Realizar afirmações em relação ao acesso à internet em capitais, do tipo “…na qual é possível acessar a internet de qualquer lugar e contratar internet de fibra ótica para qualquer endereço”, é desconhecer a realidade da composição dos acessos de fibra, constituídos de backbones, backhauls e, finalmente, dos acessos propriamente ditos (na casa dos usuários), onde sua incidência é muito pequena abrangendo apenas bairros, às vezes ruas, neste último segmento.
No tema dos atendimentos via SGDC (Satélite Geoestacionário de Defesa e Comunicação) com VSats, que foram entregues à exploração a uma empresa estrangeira, é preciso lembrar que a ViaSat recentemente liberou a comercialização de seus acessos a preços proibitivos para atendimento de localidades que não tem outra possibilidade de solução de acesso. Dificilmente este recurso será aproveitado na sua capacidade como era a proposta original de atendimento social do satélite brasileiro. Ainda não se menciona a utilização dos diagnósticos do PERT, ou tampouco o uso dos recursos do FUST.

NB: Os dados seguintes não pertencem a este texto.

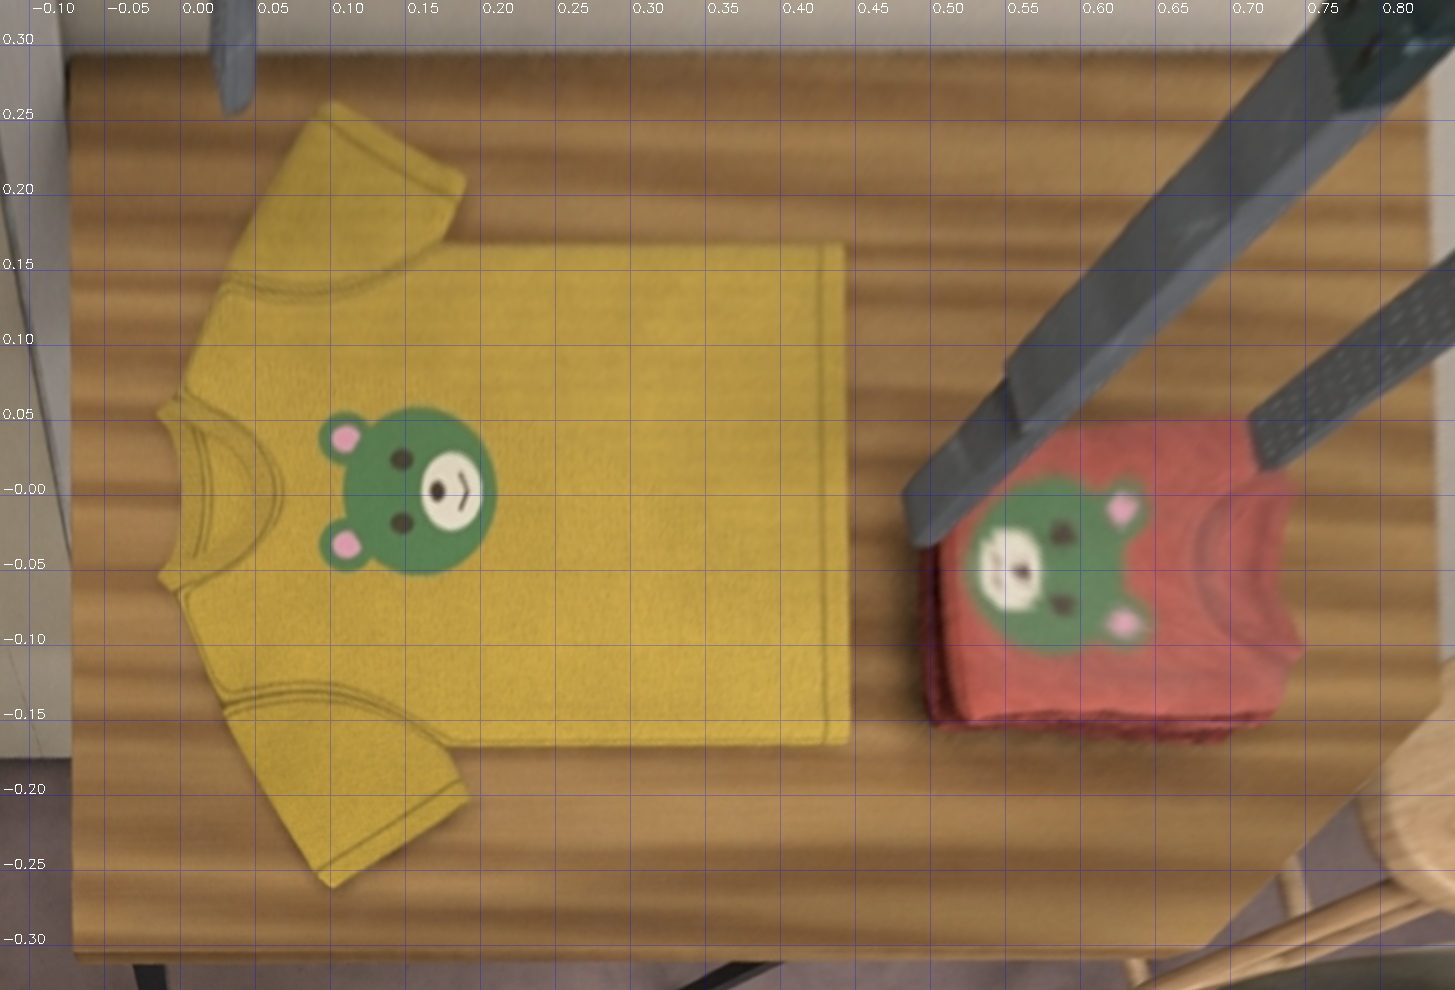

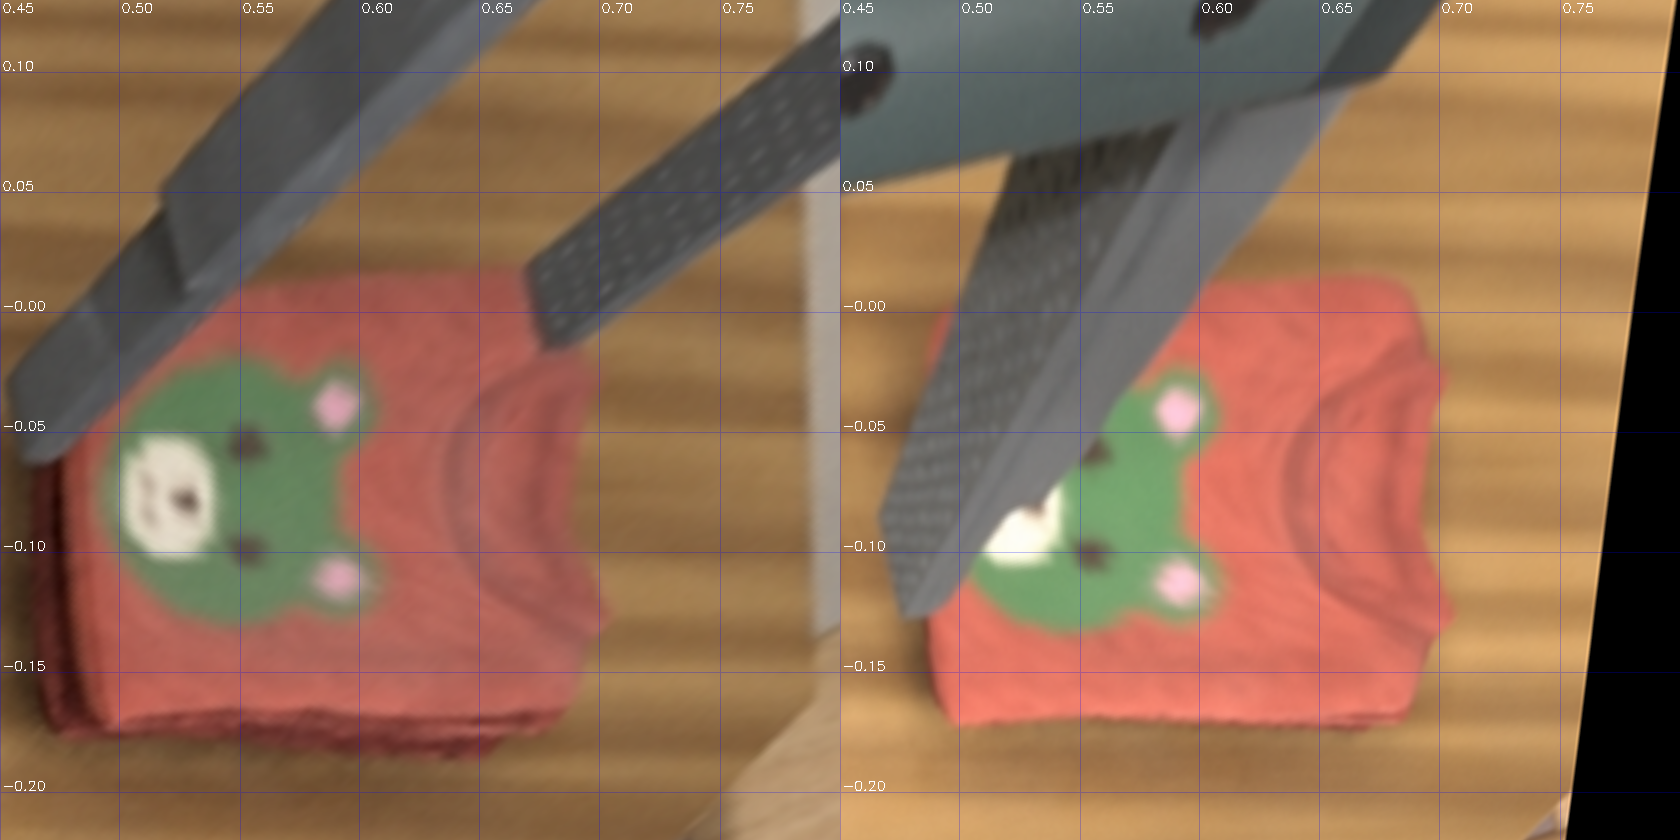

Na elaboração da comunicação institucional do governo federal, chega a ser um escárnio citar algo relacionado à Covid-19, quando se sabe do reconhecido negacionismo do governo em relação à doença, atitude criticada a nível internacional pela Organização Mundial de Saúde (OMS) e organizações da sociedade civil, como Human Rights Watch. Durante a pandemia, o MCom também perdeu a oportunidade de desenvolver e acelerar a implementação de uma política mais robusta de acesso à infraestrutura de banda larga nas escolas públicas, uma política que fosse mais consistente do que a simples implementação de pontos de Wi-Fi, dificultando o ensino remoto e obrigando alunos e professores a recorrerem a práticas precárias de acesso móvel e pré-pago.
Por fim, incomoda bastante que ainda não tenha sido solucionado o tema da previsão, dentro dos contratos de concessão do Serviço de Telefonia Fixa Comutada (STFC), de instalação de acessos gratuitos nas escolas urbanas (cerca de 60 mil escolas), como parte das trocas de obrigações contratuais previstas desde o Plano Geral de Metas de Universalização (PGMU III), que não foram implantadas de forma adequada pelas operadoras, nem fiscalizadas pela Anatel.
O que queremos evidenciar é que há ainda uma grande carência em nosso país no atendimento dos serviços de telecomunicações, em especial no acesso à banda larga. Estamos falando de uma política que deveria ser prioridade do MCom, por se tratar, como mencionado no Marco Civil da Internet (Lei n° 12.965/2014), de um serviço essencial ao exercício da cidadania. Mas sabemos que nesse setor estamos longe de um céu de brigadeiro, ou de um mar de almirante, que a Retrospectiva 2020 do MCom faz supor.